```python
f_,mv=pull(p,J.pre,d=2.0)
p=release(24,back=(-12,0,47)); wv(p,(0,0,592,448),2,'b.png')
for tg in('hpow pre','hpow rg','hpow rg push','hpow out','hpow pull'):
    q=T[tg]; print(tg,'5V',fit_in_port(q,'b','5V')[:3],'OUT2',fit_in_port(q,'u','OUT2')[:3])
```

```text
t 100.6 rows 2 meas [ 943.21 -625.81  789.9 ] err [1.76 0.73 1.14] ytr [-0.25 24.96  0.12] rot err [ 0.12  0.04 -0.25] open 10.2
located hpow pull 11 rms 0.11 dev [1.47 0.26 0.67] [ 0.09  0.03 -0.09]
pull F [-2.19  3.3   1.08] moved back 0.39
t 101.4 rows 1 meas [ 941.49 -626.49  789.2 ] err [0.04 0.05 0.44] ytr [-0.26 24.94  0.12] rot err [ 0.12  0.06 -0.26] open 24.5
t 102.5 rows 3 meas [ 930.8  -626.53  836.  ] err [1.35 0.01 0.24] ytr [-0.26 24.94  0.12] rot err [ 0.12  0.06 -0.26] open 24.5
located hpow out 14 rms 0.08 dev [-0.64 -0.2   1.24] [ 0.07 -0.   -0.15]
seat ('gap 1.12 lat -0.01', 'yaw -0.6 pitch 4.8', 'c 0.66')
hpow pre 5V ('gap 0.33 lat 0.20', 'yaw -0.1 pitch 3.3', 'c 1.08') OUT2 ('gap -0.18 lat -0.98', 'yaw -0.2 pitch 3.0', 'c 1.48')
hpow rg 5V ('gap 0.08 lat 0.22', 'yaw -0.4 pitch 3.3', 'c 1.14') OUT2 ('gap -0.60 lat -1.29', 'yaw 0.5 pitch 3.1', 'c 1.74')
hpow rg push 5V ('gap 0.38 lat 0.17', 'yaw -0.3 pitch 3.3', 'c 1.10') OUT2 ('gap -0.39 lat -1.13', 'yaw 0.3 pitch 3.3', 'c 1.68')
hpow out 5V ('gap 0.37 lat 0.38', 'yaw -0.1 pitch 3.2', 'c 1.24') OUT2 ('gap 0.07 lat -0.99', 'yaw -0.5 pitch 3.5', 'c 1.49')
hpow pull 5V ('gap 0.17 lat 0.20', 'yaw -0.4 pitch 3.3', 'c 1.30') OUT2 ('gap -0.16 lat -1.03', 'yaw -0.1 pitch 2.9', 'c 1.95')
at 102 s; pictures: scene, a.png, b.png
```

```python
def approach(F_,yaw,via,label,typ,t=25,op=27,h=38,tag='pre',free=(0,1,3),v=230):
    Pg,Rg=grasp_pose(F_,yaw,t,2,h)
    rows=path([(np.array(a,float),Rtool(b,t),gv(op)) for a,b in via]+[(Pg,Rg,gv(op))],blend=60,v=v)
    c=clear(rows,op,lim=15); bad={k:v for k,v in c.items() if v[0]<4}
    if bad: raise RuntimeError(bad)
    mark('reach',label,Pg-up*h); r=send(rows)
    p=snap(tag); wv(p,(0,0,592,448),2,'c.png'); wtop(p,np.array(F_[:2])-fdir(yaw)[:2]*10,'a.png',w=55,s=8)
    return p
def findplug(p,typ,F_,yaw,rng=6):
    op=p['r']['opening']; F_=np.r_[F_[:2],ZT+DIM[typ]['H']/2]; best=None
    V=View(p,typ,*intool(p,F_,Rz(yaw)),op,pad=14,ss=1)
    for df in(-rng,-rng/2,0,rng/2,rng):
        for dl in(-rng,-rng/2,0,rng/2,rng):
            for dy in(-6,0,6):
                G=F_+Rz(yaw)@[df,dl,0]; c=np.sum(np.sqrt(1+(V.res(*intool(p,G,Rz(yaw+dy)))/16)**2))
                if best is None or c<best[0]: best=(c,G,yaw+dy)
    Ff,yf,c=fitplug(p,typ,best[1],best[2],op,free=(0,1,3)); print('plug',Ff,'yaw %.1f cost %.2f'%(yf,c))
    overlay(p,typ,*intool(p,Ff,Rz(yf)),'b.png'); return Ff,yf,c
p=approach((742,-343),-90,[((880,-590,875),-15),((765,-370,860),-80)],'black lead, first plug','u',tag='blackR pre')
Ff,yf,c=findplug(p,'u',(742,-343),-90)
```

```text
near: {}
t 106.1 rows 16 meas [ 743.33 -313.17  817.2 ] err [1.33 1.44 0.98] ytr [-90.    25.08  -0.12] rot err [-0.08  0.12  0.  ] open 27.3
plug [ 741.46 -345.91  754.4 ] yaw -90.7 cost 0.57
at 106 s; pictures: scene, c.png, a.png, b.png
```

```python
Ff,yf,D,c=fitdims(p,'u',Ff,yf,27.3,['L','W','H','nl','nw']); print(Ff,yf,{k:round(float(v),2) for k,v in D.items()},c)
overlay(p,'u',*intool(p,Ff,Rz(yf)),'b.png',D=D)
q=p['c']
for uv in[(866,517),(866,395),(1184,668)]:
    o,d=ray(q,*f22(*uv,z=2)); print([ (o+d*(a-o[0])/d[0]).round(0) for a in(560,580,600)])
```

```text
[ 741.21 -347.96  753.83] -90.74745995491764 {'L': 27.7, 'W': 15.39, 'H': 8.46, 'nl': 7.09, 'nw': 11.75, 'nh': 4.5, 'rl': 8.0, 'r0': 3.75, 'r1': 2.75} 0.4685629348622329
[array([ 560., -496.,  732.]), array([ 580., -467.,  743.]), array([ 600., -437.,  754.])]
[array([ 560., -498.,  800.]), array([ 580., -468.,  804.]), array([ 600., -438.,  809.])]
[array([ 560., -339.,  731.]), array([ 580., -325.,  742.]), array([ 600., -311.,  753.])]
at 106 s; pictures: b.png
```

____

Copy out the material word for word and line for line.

```python
f_,mv=pull(p,J.pre,d=2.0)
p=release(24,back=(-12,0,47)); wv(p,(0,0,592,448),2,'b.png')
for tg in('hpow pre','hpow rg','hpow rg push','hpow out','hpow pull'):
    q=T[tg]; print(tg,'5V',fit_in_port(q,'b','5V')[:3],'OUT2',fit_in_port(q,'u','OUT2')[:3])
```

```text
t 100.6 rows 2 meas [ 943.21 -625.81  789.9 ] err [1.76 0.73 1.14] ytr [-0.25 24.96  0.12] rot err [ 0.12  0.04 -0.25] open 10.2
located hpow pull 11 rms 0.11 dev [1.47 0.26 0.67] [ 0.09  0.03 -0.09]
pull F [-2.19  3.3   1.08] moved back 0.39
t 101.4 rows 1 meas [ 941.49 -626.49  789.2 ] err [0.04 0.05 0.44] ytr [-0.26 24.94  0.12] rot err [ 0.12  0.06 -0.26] open 24.5
t 102.5 rows 3 meas [ 930.8  -626.53  836.  ] err [1.35 0.01 0.24] ytr [-0.26 24.94  0.12] rot err [ 0.12  0.06 -0.26] open 24.5
located hpow out 14 rms 0.08 dev [-0.64 -0.2   1.24] [ 0.07 -0.   -0.15]
seat ('gap 1.12 lat -0.01', 'yaw -0.6 pitch 4.8', 'c 0.66')
hpow pre 5V ('gap 0.33 lat 0.20', 'yaw -0.1 pitch 3.3', 'c 1.08') OUT2 ('gap -0.18 lat -0.98', 'yaw -0.2 pitch 3.0', 'c 1.48')
hpow rg 5V ('gap 0.08 lat 0.22', 'yaw -0.4 pitch 3.3', 'c 1.14') OUT2 ('gap -0.60 lat -1.29', 'yaw 0.5 pitch 3.1', 'c 1.74')
hpow rg push 5V ('gap 0.38 lat 0.17', 'yaw -0.3 pitch 3.3', 'c 1.10') OUT2 ('gap -0.39 lat -1.13', 'yaw 0.3 pitch 3.3', 'c 1.68')
hpow out 5V ('gap 0.37 lat 0.38', 'yaw -0.1 pitch 3.2', 'c 1.24') OUT2 ('gap 0.07 lat -0.99', 'yaw -0.5 pitch 3.5', 'c 1.49')
hpow pull 5V ('gap 0.17 lat 0.20', 'yaw -0.4 pitch 3.3', 'c 1.30') OUT2 ('gap -0.16 lat -1.03', 'yaw -0.1 pitch 2.9', 'c 1.95')
at 102 s; pictures: scene, a.png, b.png
```

```python
def approach(F_,yaw,via,label,typ,t=25,op=27,h=38,tag='pre',free=(0,1,3),v=230):
    Pg,Rg=grasp_pose(F_,yaw,t,2,h)
    rows=path([(np.array(a,float),Rtool(b,t),gv(op)) for a,b in via]+[(Pg,Rg,gv(op))],blend=60,v=v)
    c=clear(rows,op,lim=15); bad={k:v for k,v in c.items() if v[0]<4}
    if bad: raise RuntimeError(bad)
    mark('reach',label,Pg-up*h); r=send(rows)
    p=snap(tag); wv(p,(0,0,592,448),2,'c.png'); wtop(p,np.array(F_[:2])-fdir(yaw)[:2]*10,'a.png',w=55,s=8)
    return p
def findplug(p,typ,F_,yaw,rng=6):
    op=p['r']['opening']; F_=np.r_[F_[:2],ZT+DIM[typ]['H']/2]; best=None
    V=View(p,typ,*intool(p,F_,Rz(yaw)),op,pad=14,ss=1)
    for df in(-rng,-rng/2,0,rng/2,rng):
        for dl in(-rng,-rng/2,0,rng/2,rng):
            for dy in(-6,0,6):
                G=F_+Rz(yaw)@[df,dl,0]; c=np.sum(np.sqrt(1+(V.res(*intool(p,G,Rz(yaw+dy)))/16)**2))
                if best is None or c<best[0]: best=(c,G,yaw+dy)
    Ff,yf,c=fitplug(p,typ,best[1],best[2],op,free=(0,1,3)); print('plug',Ff,'yaw %.1f cost %.2f'%(yf,c))
    overlay(p,typ,*intool(p,Ff,Rz(yf)),'b.png'); return Ff,yf,c
p=approach((742,-343),-90,[((880,-590,875),-15),((765,-370,860),-80)],'black lead, first plug','u',tag='blackR pre')
Ff,yf,c=findplug(p,'u',(742,-343),-90)
```

```text
near: {}
t 106.1 rows 16 meas [ 743.33 -313.17  817.2 ] err [1.33 1.44 0.98] ytr [-90.    25.08  -0.12] rot err [-0.08  0.12  0.  ] open 27.3
plug [ 741.46 -345.91  754.4 ] yaw -90.7 cost 0.57
at 106 s; pictures: scene, c.png, a.png, b.png
```

```python
Ff,yf,D,c=fitdims(p,'u',Ff,yf,27.3,['L','W','H','nl','nw']); print(Ff,yf,{k:round(float(v),2) for k,v in D.items()},c)
overlay(p,'u',*intool(p,Ff,Rz(yf)),'b.png',D=D)
q=p['c']
for uv in[(866,517),(866,395),(1184,668)]:
    o,d=ray(q,*f22(*uv,z=2)); print([ (o+d*(a-o[0])/d[0]).round(0) for a in(560,580,600)])
```

```text
[ 741.21 -347.96  753.83] -90.74745995491764 {'L': 27.7, 'W': 15.39, 'H': 8.46, 'nl': 7.09, 'nw': 11.75, 'nh': 4.5, 'rl': 8.0, 'r0': 3.75, 'r1': 2.75} 0.4685629348622329
[array([ 560., -496.,  732.]), array([ 580., -467.,  743.]), array([ 600., -437.,  754.])]
[array([ 560., -498.,  800.]), array([ 580., -468.,  804.]), array([ 600., -438.,  809.])]
[array([ 560., -339.,  731.]), array([ 580., -325.,  742.]), array([ 600., -311.,  753.])]
at 106 s; pictures: b.png
```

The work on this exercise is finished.